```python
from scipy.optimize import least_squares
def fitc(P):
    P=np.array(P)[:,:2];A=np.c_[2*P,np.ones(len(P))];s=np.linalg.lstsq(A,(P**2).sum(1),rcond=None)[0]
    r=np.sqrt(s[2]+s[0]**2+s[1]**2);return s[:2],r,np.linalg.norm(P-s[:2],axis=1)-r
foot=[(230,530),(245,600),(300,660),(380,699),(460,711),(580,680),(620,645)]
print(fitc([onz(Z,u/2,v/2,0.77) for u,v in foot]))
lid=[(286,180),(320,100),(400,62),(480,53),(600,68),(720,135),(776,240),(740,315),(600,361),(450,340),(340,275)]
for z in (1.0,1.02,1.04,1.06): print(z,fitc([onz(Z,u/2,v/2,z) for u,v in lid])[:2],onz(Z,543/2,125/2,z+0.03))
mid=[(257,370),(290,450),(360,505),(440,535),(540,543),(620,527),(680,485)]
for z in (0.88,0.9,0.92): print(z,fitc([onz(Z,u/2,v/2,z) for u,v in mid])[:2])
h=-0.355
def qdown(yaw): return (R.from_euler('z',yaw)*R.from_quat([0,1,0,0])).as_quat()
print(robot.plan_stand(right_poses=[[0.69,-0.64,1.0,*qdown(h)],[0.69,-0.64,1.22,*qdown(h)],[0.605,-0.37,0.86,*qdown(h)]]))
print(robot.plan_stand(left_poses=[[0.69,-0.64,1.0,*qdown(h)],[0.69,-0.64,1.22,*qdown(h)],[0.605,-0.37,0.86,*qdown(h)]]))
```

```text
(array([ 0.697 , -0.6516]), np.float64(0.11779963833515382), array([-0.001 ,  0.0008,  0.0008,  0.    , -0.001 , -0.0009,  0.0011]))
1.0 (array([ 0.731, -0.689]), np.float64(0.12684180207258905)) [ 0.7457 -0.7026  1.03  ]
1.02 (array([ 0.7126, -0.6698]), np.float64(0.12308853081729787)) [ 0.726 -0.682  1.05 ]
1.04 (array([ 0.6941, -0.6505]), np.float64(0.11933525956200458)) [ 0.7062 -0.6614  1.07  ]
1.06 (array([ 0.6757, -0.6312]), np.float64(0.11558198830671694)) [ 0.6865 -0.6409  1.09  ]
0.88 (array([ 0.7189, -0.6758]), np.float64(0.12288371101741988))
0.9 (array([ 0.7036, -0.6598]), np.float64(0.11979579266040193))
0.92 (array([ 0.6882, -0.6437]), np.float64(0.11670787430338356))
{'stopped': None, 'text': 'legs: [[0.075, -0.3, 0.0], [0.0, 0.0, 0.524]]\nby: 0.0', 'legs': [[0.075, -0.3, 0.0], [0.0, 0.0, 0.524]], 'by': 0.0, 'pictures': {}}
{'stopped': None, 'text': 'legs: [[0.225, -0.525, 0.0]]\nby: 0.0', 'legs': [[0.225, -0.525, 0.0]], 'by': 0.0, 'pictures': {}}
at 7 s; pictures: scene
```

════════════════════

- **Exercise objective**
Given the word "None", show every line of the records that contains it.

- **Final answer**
    P=np.array(P)[:,:2];A=np.c_[2*P,np.ones(len(P))];s=np.linalg.lstsq(A,(P**2).sum(1),rcond=None)[0]
{'stopped': None, 'text': 'legs: [[0.075, -0.3, 0.0], [0.0, 0.0, 0.524]]\nby: 0.0', 'legs': [[0.075, -0.3, 0.0], [0.0, 0.0, 0.524]], 'by': 0.0, 'pictures': {}}
{'stopped': None, 'text': 'legs: [[0.225, -0.525, 0.0]]\nby: 0.0', 'legs': [[0.225, -0.525, 0.0]], 'by': 0.0, 'pictures': {}}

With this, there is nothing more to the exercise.